Wunmi Mosaku Claims Her Legacy


Wunmi Mosaku enters the room beaming. The heavily pregnant star is enjoying a brief moment of respite, sans red carpet gowns, opting instead for a Savage x Fenty hoodie, sporting her mini Afro and a bare face for the first time in weeks. However, she’s not complaining about her new fast-paced existence. “This is such a rare moment, and it’s such a big moment for the film: 16 nominations!” she says, reflecting on the Oscars race over high tea at London’s The Chancery Rosewood. The Nigerian-born, Manchester-raised actor is in a close race for the Best Supporting Actress category at the 98th Academy Awards on Marchn15, as a crucial part of the ensemble for Ryan Coogler’s Sinners, the most-nominated film at the award ceremony since it began.

In the lead-up to the ceremony, our paths have crossed several times: at film screening Q&As, in the lobby of the BAFTAs (where she took home Best Supporting Actress), on our photoshoot set. Wunmi appears to be doing everything, everywhere, all at once, on barely any sleep and in multiple time zones. She’s being honored for her portrayal of Annie, the hoodoo priestess who is such a grounding force for the 2025 film. Its heady mix of horror, surrealism, and social commentary easily could’ve jumped the shark if not for the relatable stories of love and loss at its center, and Wunmi has been described as the film’s “beating heart”.

At 39 years old, she has a vast resume. She’s one of the few actors to straddle multiple superhero franchises, with Marvel’s Loki and DC’s Batman v Superman. Her stint in gritty BBC drama Damilola, Our Loved Boy retold one of Britain’s most tragic cases involving the senseless killing of a young boy, and earned her her first BAFTA. Netflix’s refugee thriller His House and Jordan Peele’s Lovecraft Country showed early signs of her penchant for horror as a metaphor for racial oppression. She also appeared in long-running, beloved British TV hits like Luther and Black Mirror.

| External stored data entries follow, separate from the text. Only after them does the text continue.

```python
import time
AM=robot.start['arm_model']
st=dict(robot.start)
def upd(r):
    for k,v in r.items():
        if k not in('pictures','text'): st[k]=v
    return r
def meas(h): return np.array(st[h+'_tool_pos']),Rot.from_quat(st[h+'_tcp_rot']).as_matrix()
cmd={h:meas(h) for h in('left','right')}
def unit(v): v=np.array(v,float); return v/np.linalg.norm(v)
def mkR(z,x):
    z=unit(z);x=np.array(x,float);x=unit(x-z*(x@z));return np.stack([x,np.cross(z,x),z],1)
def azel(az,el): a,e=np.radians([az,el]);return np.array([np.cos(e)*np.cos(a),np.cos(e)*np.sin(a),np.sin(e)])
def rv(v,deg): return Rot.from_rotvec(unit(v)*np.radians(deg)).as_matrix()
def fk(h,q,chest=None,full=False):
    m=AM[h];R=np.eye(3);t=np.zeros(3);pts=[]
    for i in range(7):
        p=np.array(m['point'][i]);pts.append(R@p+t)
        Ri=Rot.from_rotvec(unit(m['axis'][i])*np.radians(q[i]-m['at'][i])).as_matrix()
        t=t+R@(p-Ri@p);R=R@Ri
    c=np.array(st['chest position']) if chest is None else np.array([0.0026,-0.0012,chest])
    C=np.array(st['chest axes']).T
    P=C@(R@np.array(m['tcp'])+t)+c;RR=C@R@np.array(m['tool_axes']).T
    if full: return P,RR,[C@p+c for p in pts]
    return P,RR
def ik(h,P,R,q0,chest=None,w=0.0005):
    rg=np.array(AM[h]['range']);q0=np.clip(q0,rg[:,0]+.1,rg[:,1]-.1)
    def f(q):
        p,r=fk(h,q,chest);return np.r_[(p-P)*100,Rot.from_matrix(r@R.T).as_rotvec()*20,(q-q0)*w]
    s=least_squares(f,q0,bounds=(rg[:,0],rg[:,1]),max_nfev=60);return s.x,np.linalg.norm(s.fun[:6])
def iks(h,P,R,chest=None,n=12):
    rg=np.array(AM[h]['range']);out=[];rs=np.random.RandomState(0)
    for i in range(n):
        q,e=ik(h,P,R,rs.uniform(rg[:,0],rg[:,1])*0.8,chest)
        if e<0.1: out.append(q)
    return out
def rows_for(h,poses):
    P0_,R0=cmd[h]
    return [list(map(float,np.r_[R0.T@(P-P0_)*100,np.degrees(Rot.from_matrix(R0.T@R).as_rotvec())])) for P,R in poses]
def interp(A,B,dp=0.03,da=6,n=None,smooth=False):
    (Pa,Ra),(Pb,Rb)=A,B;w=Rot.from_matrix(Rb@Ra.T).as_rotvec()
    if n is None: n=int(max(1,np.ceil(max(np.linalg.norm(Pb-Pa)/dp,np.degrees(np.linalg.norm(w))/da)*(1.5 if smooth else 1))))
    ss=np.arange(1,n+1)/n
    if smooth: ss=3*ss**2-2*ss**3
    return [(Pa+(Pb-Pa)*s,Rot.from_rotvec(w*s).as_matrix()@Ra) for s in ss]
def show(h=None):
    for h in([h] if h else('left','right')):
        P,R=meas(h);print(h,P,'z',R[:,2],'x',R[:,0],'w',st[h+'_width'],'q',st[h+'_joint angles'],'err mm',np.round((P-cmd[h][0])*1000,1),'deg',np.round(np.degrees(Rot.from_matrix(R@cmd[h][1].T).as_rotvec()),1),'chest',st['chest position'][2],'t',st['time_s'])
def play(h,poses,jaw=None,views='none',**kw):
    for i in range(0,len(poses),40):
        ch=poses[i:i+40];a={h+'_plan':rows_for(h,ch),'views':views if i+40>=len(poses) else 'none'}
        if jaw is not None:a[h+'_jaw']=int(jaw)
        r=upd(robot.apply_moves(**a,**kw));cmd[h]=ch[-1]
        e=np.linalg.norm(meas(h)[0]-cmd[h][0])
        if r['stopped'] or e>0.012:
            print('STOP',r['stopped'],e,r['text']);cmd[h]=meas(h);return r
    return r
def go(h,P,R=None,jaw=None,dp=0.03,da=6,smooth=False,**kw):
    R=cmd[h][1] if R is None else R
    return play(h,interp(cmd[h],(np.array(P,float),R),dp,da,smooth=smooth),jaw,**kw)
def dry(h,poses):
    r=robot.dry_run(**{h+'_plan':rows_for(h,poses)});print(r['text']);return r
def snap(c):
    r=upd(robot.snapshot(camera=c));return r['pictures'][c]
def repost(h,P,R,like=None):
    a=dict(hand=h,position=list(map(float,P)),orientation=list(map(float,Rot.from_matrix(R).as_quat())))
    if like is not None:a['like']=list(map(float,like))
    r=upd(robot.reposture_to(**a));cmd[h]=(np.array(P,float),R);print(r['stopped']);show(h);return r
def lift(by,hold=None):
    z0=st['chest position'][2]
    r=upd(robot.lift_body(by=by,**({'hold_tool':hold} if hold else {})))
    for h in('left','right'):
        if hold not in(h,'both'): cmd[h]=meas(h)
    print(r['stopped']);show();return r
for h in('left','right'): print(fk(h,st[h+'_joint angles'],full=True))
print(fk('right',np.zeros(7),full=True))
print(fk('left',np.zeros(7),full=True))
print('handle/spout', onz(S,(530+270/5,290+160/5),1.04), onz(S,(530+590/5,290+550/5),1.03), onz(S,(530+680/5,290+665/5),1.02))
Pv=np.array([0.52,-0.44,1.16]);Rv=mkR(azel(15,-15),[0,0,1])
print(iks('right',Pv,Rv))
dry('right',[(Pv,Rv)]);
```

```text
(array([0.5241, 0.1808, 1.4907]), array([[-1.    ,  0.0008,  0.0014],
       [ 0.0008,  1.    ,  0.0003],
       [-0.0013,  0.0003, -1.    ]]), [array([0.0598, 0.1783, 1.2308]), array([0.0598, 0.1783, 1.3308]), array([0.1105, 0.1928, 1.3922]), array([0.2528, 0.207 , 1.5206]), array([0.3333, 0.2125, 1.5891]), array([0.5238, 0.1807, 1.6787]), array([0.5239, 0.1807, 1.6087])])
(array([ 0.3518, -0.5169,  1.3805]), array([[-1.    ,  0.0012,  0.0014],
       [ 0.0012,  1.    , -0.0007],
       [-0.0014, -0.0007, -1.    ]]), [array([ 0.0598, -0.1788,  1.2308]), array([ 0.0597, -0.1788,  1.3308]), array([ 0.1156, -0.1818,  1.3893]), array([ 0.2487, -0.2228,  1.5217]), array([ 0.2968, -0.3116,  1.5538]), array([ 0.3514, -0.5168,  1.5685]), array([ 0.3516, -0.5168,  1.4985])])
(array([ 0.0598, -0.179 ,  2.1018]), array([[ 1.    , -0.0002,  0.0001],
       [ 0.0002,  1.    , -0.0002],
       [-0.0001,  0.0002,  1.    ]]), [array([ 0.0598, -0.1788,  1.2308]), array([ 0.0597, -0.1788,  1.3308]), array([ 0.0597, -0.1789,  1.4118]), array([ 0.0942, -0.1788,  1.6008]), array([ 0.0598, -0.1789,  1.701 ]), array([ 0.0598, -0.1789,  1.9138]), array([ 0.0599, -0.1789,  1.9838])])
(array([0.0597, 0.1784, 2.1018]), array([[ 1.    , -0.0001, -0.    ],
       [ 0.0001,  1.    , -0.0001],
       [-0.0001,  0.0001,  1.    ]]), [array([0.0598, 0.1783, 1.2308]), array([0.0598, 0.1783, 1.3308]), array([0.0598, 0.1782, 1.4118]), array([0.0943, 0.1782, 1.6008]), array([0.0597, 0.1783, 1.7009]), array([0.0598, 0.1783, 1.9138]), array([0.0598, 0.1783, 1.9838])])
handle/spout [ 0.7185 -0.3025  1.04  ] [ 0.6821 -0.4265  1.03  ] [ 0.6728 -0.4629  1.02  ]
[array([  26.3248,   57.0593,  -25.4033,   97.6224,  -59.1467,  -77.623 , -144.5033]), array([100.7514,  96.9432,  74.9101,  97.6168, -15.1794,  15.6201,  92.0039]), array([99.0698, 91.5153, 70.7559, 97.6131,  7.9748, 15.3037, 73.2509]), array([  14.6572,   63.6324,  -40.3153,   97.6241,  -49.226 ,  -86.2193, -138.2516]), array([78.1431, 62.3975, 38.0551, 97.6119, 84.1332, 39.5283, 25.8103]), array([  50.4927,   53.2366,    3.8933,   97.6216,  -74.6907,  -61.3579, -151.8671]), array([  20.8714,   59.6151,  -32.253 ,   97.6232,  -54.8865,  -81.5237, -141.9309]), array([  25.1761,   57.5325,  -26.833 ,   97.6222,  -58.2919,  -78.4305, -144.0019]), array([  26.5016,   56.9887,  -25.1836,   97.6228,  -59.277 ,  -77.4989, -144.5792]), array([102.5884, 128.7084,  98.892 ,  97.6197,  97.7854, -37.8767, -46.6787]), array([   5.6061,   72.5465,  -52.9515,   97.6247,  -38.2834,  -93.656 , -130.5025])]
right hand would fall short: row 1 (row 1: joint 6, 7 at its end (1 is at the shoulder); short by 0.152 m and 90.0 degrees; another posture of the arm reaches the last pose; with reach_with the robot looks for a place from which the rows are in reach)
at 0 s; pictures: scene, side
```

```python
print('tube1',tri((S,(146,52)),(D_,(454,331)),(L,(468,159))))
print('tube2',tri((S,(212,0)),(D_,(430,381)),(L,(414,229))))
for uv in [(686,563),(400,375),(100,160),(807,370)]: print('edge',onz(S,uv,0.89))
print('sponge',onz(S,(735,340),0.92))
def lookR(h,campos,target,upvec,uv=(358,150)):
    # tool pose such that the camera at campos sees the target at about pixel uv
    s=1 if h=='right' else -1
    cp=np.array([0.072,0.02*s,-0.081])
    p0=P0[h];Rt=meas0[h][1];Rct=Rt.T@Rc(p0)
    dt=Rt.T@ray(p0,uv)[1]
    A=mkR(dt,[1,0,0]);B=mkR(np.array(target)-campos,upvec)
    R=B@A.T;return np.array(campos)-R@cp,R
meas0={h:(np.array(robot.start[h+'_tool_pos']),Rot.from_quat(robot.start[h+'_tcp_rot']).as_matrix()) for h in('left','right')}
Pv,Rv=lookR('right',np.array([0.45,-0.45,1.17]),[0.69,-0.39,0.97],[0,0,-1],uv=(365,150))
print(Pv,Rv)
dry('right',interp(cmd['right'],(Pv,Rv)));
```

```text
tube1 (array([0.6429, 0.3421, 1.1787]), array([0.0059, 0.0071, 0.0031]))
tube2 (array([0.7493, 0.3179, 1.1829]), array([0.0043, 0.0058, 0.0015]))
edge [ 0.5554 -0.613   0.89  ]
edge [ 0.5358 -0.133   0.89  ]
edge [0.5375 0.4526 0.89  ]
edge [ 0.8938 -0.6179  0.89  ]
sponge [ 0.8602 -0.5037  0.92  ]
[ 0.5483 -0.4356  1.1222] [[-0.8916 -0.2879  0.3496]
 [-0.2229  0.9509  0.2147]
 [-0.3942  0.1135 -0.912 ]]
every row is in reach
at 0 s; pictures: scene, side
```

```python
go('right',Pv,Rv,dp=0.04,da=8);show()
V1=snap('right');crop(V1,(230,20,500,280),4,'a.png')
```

But Sinners, which grossed $368 million worldwide, is undoubtedly her watershed. “This is the moment that I have worked 20 years towards,” she says. No matter what happens at the Oscars, Wunmi Mosaku is quickly becoming the people’s champion.

In an industry with few working-class stars, Wunmi’s journey is unique. Moving to England from Nigeria at the age of one, she was raised on a council estate in Chorlton-cum-Hardy, South Manchester, in a “house full of girls.” The youngest of three daughters, hers was a household of ambition led by two academics. Despite possessing PhDs—her mother in chemistry and her father in architecture—the pair initially struggled to get work after immigrating. School was also a little rocky at times. As a teenager, she was diagnosed with dyslexia. When she struggled with her grades, teachers suggested her parents stop speaking to her in their mother tongue of Yoruba. Though the Nigerian language has made its way into the UK charts in recent years via Afrobeats, when Wunmi was young, it was something to be concealed. “When we grew up in school, it was not cool to be Nigerian—or African,” she says. “I found out [a classmate] was African, like, 15 years after school.”